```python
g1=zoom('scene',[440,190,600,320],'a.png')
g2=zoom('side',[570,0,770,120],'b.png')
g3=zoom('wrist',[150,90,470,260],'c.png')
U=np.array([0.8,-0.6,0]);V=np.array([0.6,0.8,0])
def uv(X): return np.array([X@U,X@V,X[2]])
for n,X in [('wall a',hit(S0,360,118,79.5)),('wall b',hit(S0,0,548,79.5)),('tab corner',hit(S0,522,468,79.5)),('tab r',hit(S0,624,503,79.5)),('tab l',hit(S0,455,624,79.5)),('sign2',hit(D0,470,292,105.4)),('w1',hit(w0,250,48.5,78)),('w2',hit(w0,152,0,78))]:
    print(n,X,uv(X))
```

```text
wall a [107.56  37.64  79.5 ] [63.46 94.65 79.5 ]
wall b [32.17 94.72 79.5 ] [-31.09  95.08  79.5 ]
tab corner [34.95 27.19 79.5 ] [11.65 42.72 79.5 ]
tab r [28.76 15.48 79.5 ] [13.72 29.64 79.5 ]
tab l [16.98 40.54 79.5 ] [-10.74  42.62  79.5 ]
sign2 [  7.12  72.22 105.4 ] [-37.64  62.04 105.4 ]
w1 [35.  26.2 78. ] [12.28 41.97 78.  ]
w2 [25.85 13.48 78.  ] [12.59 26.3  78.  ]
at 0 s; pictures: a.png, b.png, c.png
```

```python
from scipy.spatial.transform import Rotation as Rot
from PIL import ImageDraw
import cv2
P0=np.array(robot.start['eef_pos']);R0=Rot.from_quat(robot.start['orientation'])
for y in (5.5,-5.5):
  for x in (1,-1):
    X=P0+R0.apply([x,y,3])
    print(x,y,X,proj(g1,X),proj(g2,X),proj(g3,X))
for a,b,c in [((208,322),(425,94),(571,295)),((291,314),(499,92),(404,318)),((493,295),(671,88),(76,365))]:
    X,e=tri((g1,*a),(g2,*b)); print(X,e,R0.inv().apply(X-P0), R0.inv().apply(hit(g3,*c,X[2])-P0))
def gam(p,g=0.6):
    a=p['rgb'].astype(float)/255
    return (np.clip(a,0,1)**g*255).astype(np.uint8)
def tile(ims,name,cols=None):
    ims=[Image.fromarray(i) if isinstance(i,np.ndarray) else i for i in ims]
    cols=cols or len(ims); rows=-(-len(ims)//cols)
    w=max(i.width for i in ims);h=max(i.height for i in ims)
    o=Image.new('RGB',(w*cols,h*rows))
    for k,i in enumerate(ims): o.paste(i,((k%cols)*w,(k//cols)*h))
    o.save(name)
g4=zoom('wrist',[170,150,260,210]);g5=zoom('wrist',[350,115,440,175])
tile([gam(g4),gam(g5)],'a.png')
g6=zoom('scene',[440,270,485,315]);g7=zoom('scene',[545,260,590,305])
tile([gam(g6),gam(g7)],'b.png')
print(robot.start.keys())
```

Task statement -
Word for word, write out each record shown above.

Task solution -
```python
g1=zoom('scene',[440,190,600,320],'a.png')
g2=zoom('side',[570,0,770,120],'b.png')
g3=zoom('wrist',[150,90,470,260],'c.png')
U=np.array([0.8,-0.6,0]);V=np.array([0.6,0.8,0])
def uv(X): return np.array([X@U,X@V,X[2]])
for n,X in [('wall a',hit(S0,360,118,79.5)),('wall b',hit(S0,0,548,79.5)),('tab corner',hit(S0,522,468,79.5)),('tab r',hit(S0,624,503,79.5)),('tab l',hit(S0,455,624,79.5)),('sign2',hit(D0,470,292,105.4)),('w1',hit(w0,250,48.5,78)),('w2',hit(w0,152,0,78))]:
    print(n,X,uv(X))
```

```text
wall a [107.56  37.64  79.5 ] [63.46 94.65 79.5 ]
wall b [32.17 94.72 79.5 ] [-31.09  95.08  79.5 ]
tab corner [34.95 27.19 79.5 ] [11.65 42.72 79.5 ]
tab r [28.76 15.48 79.5 ] [13.72 29.64 79.5 ]
tab l [16.98 40.54 79.5 ] [-10.74  42.62  79.5 ]
sign2 [  7.12  72.22 105.4 ] [-37.64  62.04 105.4 ]
w1 [35.  26.2 78. ] [12.28 41.97 78.  ]
w2 [25.85 13.48 78.  ] [12.59 26.3  78.  ]
at 0 s; pictures: a.png, b.png, c.png
```

```python
from scipy.spatial.transform import Rotation as Rot
from PIL import ImageDraw
import cv2
P0=np.array(robot.start['eef_pos']);R0=Rot.from_quat(robot.start['orientation'])
for y in (5.5,-5.5):
  for x in (1,-1):
    X=P0+R0.apply([x,y,3])
    print(x,y,X,proj(g1,X),proj(g2,X),proj(g3,X))
for a,b,c in [((208,322),(425,94),(571,295)),((291,314),(499,92),(404,318)),((493,295),(671,88),(76,365))]:
    X,e=tri((g1,*a),(g2,*b)); print(X,e,R0.inv().apply(X-P0), R0.inv().apply(hit(g3,*c,X[2])-P0))
def gam(p,g=0.6):
    a=p['rgb'].astype(float)/255
    return (np.clip(a,0,1)**g*255).astype(np.uint8)
def tile(ims,name,cols=None):
    ims=[Image.fromarray(i) if isinstance(i,np.ndarray) else i for i in ims]
    cols=cols or len(ims); rows=-(-len(ims)//cols)
    w=max(i.width for i in ims);h=max(i.height for i in ims)
    o=Image.new('RGB',(w*cols,h*rows))
    for k,i in enumerate(ims): o.paste(i,((k%cols)*w,(k//cols)*h))
    o.save(name)
g4=zoom('wrist',[170,150,260,210]);g5=zoom('wrist',[350,115,440,175])
tile([gam(g4),gam(g5)],'a.png')
g6=zoom('scene',[440,270,485,315]);g7=zoom('scene',[545,260,590,305])
tile([gam(g6),gam(g7)],'b.png')
print(robot.start.keys())
```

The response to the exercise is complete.